Adam A. Elsayigh is an Egyptian playwright, dramaturg, producer, educator and translator. Through his producing and creative practices, Adam interrogates issues of immigration, colonialism and the experience of queerness in the Middle East.
In 2017, I started writing a play titled Drowning in Cairo. The play was based on real life stories and people I had connected with living as a gay man in Cairo, Egypt. Drowning in Cairo dramatizes the lives of three Egyptian men who were arrested on the Queen Boat in 2001, a real-life raid on a gay nightlife location in Cairo. Telling the story of the men’s lives from 1997 and 2017, the play reveals how they come to be shaped by the homophobia that queer people are so often placed within. That homophobic violence is evident in both the 69 countries that continue to criminalize homosexuality, as well as with BIPOC queer individuals here in the U.S. BIPOC queer experience here in the U.S. is unique in its intersectional oppression, for both people’s queerness and their ethnicity.

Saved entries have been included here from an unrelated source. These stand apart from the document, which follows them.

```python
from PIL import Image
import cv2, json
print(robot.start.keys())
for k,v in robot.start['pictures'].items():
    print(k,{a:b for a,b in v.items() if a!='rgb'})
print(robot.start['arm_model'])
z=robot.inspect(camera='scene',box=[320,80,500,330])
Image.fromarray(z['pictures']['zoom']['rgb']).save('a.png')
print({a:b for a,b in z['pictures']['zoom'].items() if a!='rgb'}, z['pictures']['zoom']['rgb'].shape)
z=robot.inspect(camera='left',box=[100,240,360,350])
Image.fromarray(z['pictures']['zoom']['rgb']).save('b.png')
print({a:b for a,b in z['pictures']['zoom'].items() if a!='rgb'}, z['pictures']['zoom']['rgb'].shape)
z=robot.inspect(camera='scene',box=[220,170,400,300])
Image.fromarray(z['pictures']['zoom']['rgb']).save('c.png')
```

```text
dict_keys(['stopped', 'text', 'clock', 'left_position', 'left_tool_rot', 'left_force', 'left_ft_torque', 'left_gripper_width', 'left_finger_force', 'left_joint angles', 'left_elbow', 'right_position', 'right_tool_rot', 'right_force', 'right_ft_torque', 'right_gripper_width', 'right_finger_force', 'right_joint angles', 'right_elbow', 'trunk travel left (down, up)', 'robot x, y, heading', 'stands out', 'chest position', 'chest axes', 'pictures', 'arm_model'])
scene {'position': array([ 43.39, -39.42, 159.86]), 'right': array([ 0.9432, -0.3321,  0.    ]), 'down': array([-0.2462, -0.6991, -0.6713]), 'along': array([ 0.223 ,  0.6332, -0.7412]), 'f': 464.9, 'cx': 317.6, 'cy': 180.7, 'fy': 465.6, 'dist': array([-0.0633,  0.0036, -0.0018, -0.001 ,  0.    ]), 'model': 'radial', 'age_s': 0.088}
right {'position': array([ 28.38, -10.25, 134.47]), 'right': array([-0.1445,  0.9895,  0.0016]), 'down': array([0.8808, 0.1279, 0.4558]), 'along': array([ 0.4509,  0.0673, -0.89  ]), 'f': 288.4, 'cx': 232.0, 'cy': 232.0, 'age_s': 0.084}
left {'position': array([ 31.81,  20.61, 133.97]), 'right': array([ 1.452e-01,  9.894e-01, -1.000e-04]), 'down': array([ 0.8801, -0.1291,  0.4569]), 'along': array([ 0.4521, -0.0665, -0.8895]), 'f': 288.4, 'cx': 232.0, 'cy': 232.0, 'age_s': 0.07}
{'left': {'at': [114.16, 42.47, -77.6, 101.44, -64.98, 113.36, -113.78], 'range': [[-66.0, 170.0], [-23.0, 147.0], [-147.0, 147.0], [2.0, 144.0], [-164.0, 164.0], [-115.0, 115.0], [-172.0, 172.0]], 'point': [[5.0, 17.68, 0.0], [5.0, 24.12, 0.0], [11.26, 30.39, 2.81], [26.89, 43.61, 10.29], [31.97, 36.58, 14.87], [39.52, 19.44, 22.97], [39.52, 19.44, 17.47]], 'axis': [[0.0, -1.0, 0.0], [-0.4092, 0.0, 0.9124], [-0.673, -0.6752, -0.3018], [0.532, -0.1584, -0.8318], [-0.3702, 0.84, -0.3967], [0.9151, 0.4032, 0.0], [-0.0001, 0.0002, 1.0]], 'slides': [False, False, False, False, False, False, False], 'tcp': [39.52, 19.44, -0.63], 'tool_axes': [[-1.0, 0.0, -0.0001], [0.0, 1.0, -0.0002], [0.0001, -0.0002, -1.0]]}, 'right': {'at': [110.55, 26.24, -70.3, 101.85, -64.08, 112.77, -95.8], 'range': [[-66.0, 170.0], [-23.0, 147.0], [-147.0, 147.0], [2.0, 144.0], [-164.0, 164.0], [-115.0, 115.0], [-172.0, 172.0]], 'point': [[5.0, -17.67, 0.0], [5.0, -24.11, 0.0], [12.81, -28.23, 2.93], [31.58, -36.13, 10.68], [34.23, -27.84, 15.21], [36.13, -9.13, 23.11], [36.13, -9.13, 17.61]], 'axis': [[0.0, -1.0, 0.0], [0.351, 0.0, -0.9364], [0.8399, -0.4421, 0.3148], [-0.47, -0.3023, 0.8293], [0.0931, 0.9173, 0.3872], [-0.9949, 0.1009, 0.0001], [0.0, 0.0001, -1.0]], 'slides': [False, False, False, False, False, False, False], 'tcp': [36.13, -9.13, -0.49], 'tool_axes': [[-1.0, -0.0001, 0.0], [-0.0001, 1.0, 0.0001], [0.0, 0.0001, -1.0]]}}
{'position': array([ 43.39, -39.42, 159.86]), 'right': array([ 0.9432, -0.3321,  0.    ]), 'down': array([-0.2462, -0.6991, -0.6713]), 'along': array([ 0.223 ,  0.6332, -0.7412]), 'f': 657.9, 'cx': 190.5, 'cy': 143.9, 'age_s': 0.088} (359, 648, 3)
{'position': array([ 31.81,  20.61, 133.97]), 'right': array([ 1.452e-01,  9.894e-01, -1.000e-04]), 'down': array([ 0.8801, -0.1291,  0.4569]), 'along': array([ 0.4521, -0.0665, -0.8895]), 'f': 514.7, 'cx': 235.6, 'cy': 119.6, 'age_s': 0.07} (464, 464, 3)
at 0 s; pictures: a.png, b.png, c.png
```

I soon realized that there was no space for a play like mine. LGBTQ+ stories are actively censored in Egypt through systems of authoritarian government. On the other hand, as a new immigrant here in the U.S., I didn’t feel like the American theater was interested in making space for queer plays beyond the “LGBTQ+ theater canon” which was comprised of primarily white plays like The Boys in the Band, The Laramie Project and Angels in America. While these stories were each beautiful in their own right, they all reflected a white experience that failed to grasp the even more challenging experiences of BIPOC queer individuals. Many other gay writers and theater-makers have critiqued how white this gay canon is. For instance, when Angels in America, The Boys in the Band, and Torch Song were all in the same Broadway season two years ago, playwright Robert O’Hara said, “There’s too many white gay people, particularly white gay men and their struggle being white and gay and male. Do we really need that many? To some people, that’s diversity. But to me, that’s just more white folks onstage.”
Soon after that, I shared my frustrations, as well as a copy of Drowning in Cairo, with National Queer Theater’s Founding Artistic Director, Adam Odsess-Rubin. We quickly began to dream up an annual festival of plays that would tell stories from communities where being queer is either criminalized or repressed. The Criminal Queerness Festival had its first season during Pride 2019. This year, we came back for a second iteration through a virtual partnership with Dixon Place. Through the festival’s collaboration with artists telling stories from Tanzania, Venezuela, India, Lebanon, Syria, Egypt, China, and Pakistan, The Criminal Queerness Festival has highlighted a variety of queer stories from international, immigrant, and BIPOC perspectives.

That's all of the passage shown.